The Reuters report said more than $37 billion flowed into European money market funds in March alone, per data from Refinitiv Lipper.
Among banks seeing a loss of deposits were NatWest in the U.K., where customers pulled nearly $14 billion in the first quarter of 2023, and HSBC, where deposits — excluding one-time inflows — fell by $10 billion to $1.6 trillion.
HSBC CEO Noel Quinn said this loss was “nothing significant,” while Standard Chartered finance chief Andy Halford told Reuters he believed consumers would, in the end, choose security over interest payouts.

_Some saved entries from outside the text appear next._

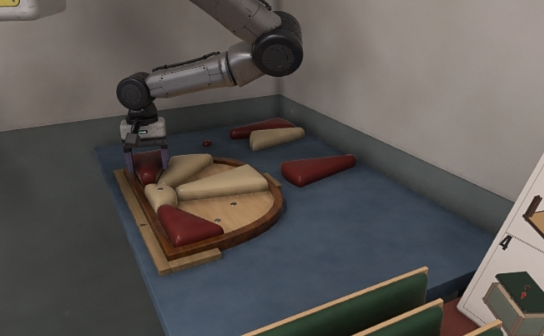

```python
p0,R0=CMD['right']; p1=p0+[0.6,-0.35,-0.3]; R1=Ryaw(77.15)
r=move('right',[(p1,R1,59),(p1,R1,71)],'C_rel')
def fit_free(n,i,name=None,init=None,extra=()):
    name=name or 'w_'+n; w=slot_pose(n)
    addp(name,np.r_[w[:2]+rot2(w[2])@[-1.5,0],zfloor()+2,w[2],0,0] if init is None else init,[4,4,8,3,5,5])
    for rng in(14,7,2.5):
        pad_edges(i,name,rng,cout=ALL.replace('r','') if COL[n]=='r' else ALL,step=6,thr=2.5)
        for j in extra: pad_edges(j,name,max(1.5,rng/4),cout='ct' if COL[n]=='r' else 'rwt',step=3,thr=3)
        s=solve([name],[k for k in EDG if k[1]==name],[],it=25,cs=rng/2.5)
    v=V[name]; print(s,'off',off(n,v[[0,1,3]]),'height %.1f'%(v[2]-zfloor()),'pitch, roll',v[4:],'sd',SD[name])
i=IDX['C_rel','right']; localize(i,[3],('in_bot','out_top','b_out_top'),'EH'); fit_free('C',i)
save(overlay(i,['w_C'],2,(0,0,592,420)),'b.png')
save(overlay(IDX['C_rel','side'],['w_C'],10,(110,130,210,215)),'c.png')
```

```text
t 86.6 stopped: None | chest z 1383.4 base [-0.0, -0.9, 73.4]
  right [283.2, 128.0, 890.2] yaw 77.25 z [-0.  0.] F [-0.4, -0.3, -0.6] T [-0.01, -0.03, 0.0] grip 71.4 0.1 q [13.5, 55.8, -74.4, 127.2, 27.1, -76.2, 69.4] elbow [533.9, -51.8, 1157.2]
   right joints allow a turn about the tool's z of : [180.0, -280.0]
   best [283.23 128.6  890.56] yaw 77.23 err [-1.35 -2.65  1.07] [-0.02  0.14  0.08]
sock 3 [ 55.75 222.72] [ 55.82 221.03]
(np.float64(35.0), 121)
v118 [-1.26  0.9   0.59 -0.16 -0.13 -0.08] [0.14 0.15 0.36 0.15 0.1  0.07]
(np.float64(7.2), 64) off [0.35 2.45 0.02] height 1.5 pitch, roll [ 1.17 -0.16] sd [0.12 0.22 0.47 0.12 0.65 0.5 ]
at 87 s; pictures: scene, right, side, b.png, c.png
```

“We will see people parking their money where it is safe,” he said.
But as PYMNTS noted earlier this week, it isn’t safe to assume that bigger banks are always going to be safer.
While the response to the rapid-fire downfalls of Silicon Valley Bank, Signature Bank and First Republic Bank — the last purchased earlier this week by JPMorgan Chase — have underlined the overall strength of the banking system, the question remains: who’ll step in next time?
“JPMorgan is unlikely to keep entering the fray to scoop up smaller players, and there’s no guarantee that we’ll see consortiums of private equity and investor groups banding together, as we saw during the last crisis with, say, IndyMac,” PYMNTS wrote.